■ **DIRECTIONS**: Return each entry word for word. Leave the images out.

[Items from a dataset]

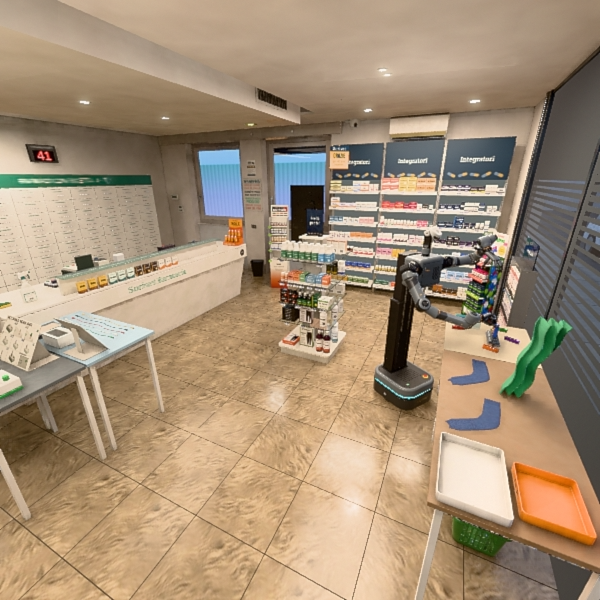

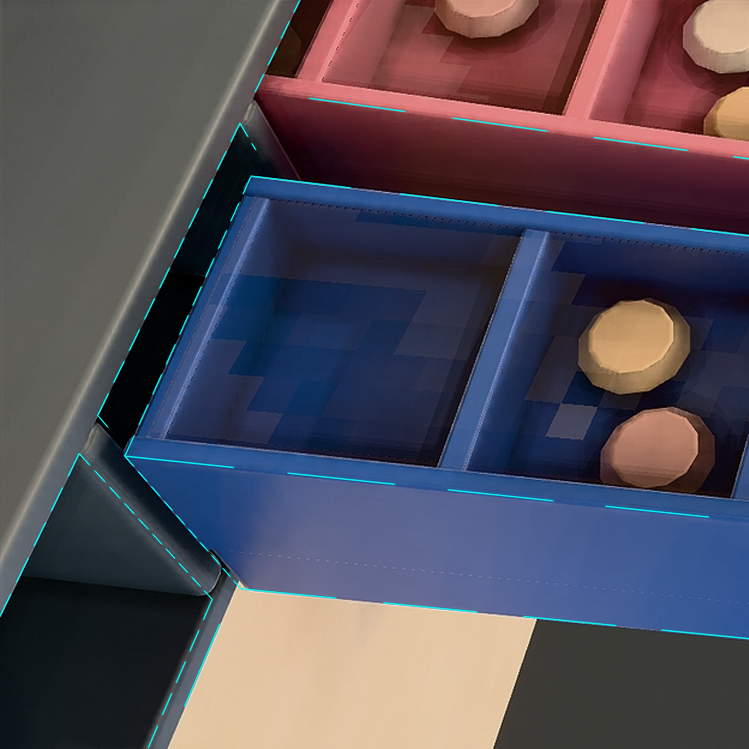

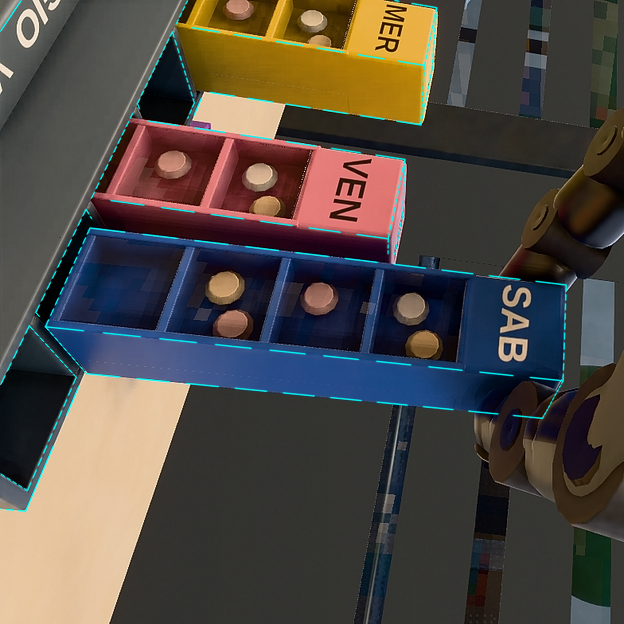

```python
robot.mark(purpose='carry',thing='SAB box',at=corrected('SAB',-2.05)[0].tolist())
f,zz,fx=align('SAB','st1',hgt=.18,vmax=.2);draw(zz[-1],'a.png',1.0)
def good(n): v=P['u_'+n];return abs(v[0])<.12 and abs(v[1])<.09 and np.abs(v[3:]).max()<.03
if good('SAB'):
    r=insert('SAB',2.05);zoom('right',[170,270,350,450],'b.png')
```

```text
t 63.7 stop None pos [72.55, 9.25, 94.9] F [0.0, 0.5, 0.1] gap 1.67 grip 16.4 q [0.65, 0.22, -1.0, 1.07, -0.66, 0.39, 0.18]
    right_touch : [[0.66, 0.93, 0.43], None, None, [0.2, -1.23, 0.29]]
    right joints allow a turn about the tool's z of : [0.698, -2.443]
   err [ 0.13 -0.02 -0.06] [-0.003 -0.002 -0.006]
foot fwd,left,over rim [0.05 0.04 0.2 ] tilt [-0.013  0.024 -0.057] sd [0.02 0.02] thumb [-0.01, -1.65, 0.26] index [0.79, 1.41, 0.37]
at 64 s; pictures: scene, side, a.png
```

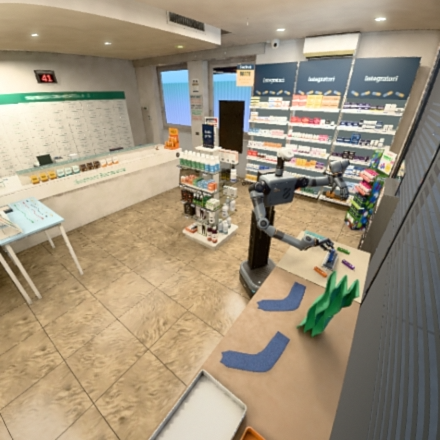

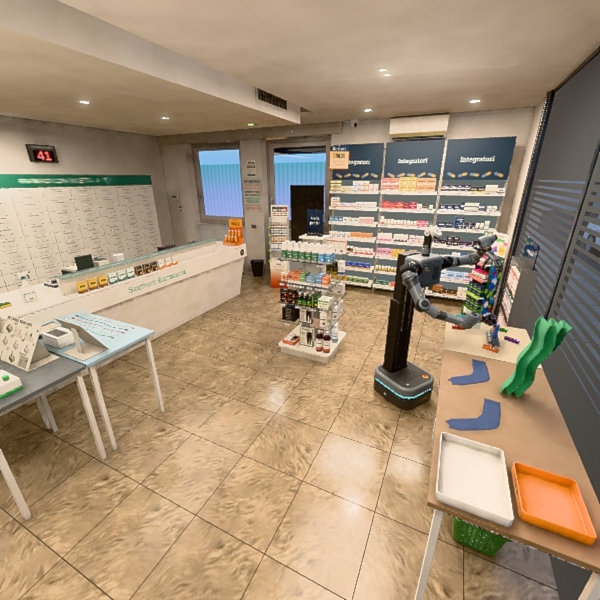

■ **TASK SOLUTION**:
```python
robot.mark(purpose='carry',thing='SAB box',at=corrected('SAB',-2.05)[0].tolist())
f,zz,fx=align('SAB','st1',hgt=.18,vmax=.2);draw(zz[-1],'a.png',1.0)
def good(n): v=P['u_'+n];return abs(v[0])<.12 and abs(v[1])<.09 and np.abs(v[3:]).max()<.03
if good('SAB'):
    r=insert('SAB',2.05);zoom('right',[170,270,350,450],'b.png')
```

```text
t 63.7 stop None pos [72.55, 9.25, 94.9] F [0.0, 0.5, 0.1] gap 1.67 grip 16.4 q [0.65, 0.22, -1.0, 1.07, -0.66, 0.39, 0.18]
    right_touch : [[0.66, 0.93, 0.43], None, None, [0.2, -1.23, 0.29]]
    right joints allow a turn about the tool's z of : [0.698, -2.443]
   err [ 0.13 -0.02 -0.06] [-0.003 -0.002 -0.006]
foot fwd,left,over rim [0.05 0.04 0.2 ] tilt [-0.013  0.024 -0.057] sd [0.02 0.02] thumb [-0.01, -1.65, 0.26] index [0.79, 1.41, 0.37]
at 64 s; pictures: scene, side, a.png
```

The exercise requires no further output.